CartaCapital: A média das temperaturas nos últimos três anos superou o limite de 1,5 grau Celsius estabelecido pelo Acordo de Paris. Estamos em um caminho sem volta?
Suely Araújo: Limites planetários foram ultrapassados, mas temos de acreditar que conseguiremos ao menos reduzir o problema e assegurar condições de vida para as futuras gerações. Garantir isso requer medidas concretas quanto à oferta e uso dos combustíveis fósseis, que com certeza são o grande vilão do aquecimento global. Muito se fala e pouco se faz nessa perspectiva. No Brasil, temos resultados importantes nas políticas em curso de controle do desmatamento, nossa principal fonte de emissão de gases de efeito estufa, mas, contraditoriamente, estamos aumentando a exploração e produção de petróleo de forma significativa e, na contramão, ampliamos os benefícios para as térmicas movidas a carvão mineral. Essas e outras contradições no setor de energia têm de acabar se a intenção é realmente formular nacionalmente um mapa do caminho para reduzir a dependência dos combustíveis fósseis, como afirmou o presidente da República. Precisamos também de ajustes no Plano Clima, ainda em finalização pelo governo. O plano setorial de energia está muito fraco e não lida como deveria com o tema combustíveis fósseis.
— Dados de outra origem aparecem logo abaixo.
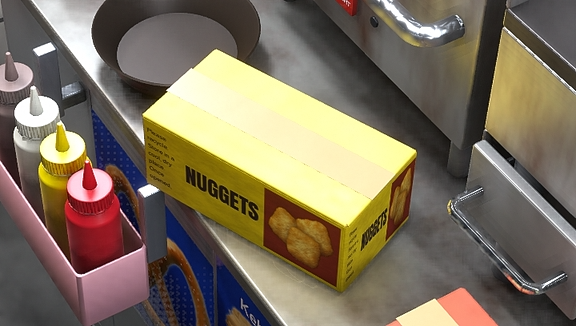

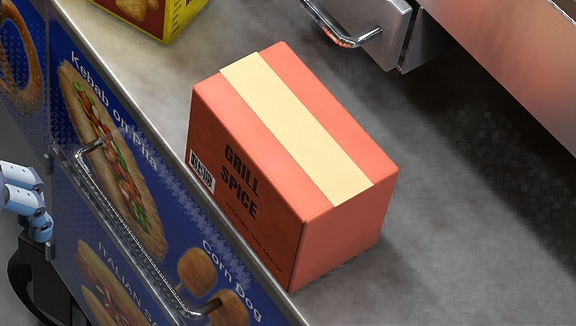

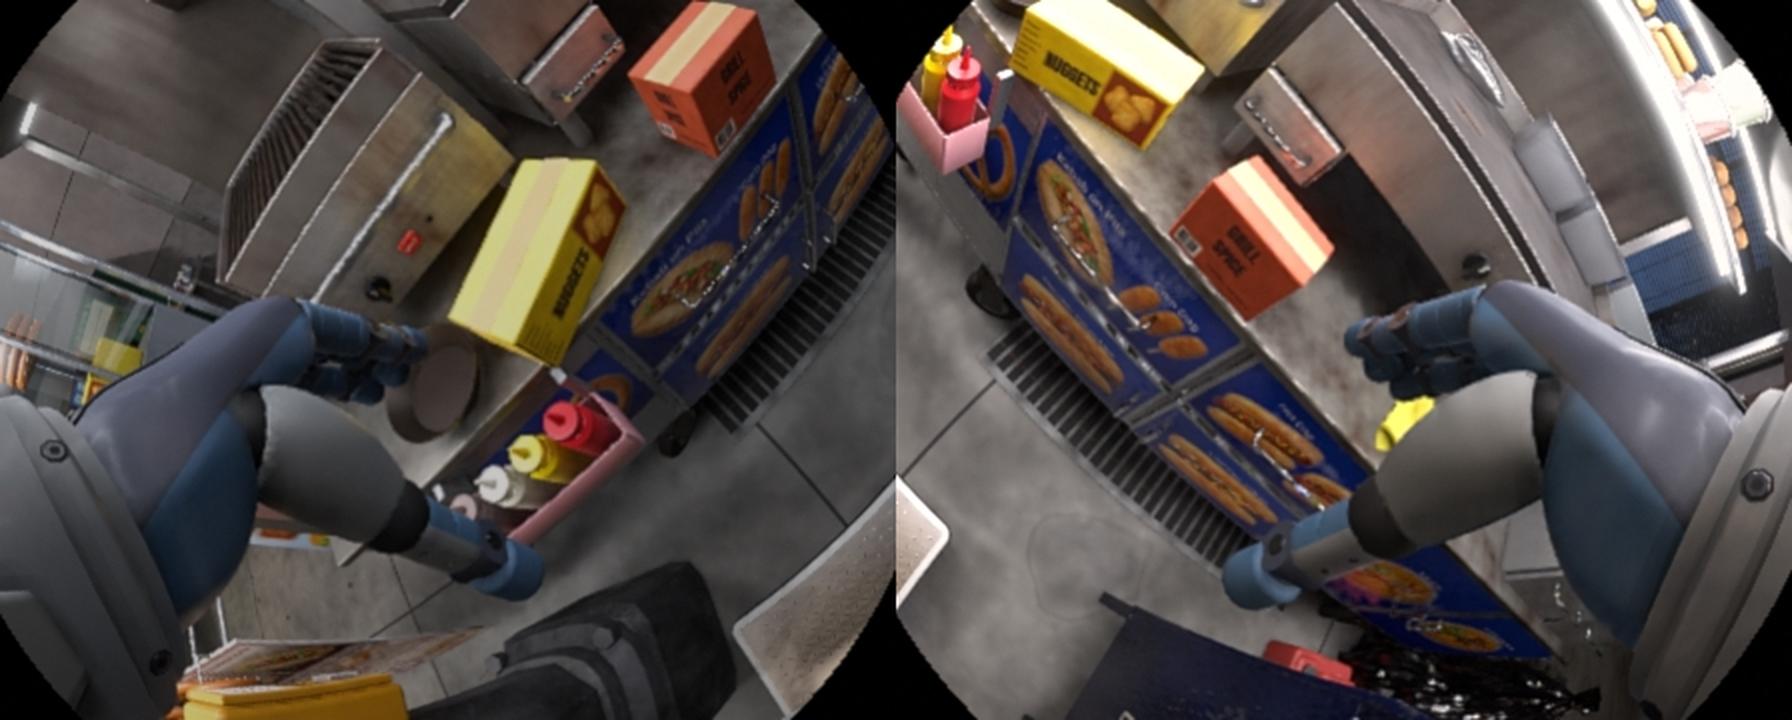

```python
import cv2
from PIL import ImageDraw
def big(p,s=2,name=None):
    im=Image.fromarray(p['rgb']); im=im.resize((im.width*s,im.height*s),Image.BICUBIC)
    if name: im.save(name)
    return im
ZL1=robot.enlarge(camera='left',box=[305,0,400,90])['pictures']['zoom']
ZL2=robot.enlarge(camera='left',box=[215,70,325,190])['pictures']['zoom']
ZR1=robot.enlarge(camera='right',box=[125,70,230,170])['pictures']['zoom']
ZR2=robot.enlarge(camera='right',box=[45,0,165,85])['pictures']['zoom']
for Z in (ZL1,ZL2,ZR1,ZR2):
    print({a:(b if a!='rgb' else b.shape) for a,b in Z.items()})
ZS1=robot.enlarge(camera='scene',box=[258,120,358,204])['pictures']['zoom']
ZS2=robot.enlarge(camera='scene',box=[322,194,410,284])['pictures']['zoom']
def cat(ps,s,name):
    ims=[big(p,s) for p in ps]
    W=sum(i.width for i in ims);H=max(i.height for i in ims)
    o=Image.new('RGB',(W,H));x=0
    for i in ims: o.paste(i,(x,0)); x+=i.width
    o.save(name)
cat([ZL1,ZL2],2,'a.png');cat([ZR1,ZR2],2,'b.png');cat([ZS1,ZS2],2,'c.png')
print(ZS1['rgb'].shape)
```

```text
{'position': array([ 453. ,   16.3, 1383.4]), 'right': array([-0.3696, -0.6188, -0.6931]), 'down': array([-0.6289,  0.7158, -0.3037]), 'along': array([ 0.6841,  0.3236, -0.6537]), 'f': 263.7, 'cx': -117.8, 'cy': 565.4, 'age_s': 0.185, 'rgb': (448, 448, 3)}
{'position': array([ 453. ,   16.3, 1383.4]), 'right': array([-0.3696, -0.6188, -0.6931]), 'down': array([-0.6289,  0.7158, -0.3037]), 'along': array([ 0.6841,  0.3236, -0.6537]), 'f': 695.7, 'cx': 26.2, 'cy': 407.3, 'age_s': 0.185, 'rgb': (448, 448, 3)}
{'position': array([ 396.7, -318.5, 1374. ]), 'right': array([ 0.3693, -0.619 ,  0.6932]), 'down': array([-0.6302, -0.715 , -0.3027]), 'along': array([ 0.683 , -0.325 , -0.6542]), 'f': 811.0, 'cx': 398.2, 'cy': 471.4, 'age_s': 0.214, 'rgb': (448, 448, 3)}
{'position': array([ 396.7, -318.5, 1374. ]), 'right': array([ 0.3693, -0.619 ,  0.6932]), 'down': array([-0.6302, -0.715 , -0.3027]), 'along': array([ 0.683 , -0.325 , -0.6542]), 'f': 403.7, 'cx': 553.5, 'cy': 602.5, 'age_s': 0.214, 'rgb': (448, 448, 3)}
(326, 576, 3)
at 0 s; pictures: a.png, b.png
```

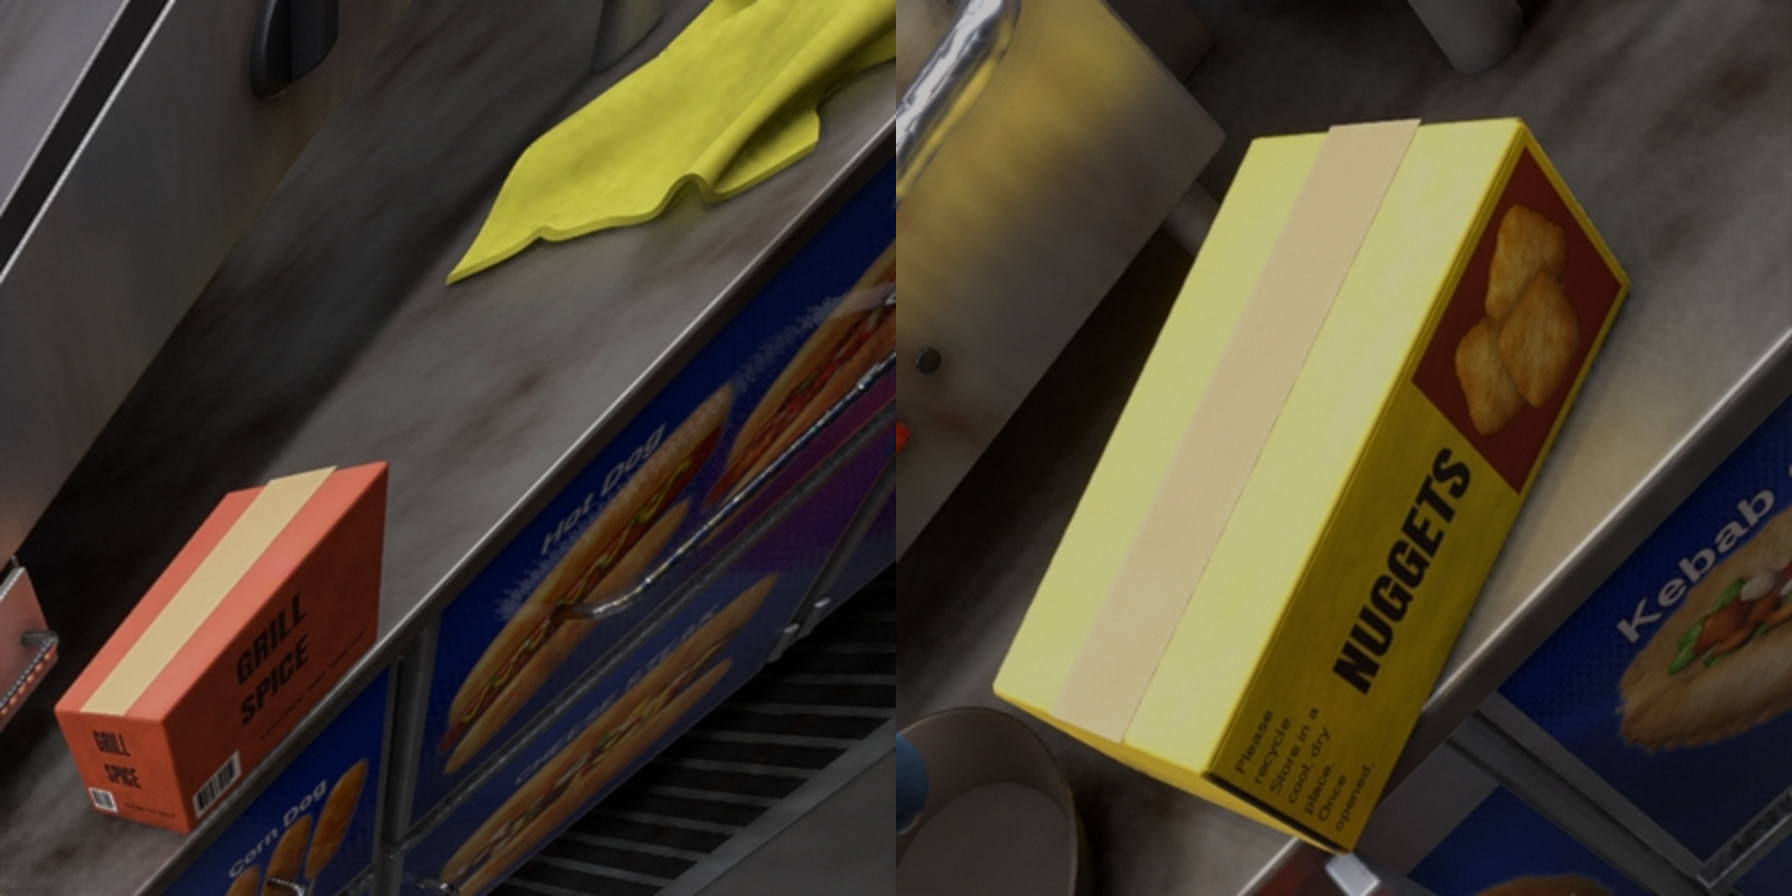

“Os subsídios têm de ir para a transição energética, não para a cadeia de petróleo”

CC: A discussão sobre o abandono do uso de combustíveis fósseis foi mais uma vez adiada. É possível tornar essa pauta mais efetiva em 2026?
SA: Efetivar essa pauta é vital para o futuro da humanidade. O planeta tem mostrado os resultados de nossos fracassos nesse tema com a ocorrência de eventos extremos cada vez mais frequentes e intensos. É muito importante melhorarmos a resiliência para o enfrentamento dos eventos extremos, mas temos de manter o foco na redução das emissões de gases de efeito estufa. Não podemos continuar a empurrar com a barriga as decisões de reduzir a oferta e o uso dos combustíveis fósseis, bem como de eliminar os subsídios gigantescos que o setor recebe, no Brasil inclusive. Os subsídios têm de ir para a transição energética, não para a cadeia de petróleo.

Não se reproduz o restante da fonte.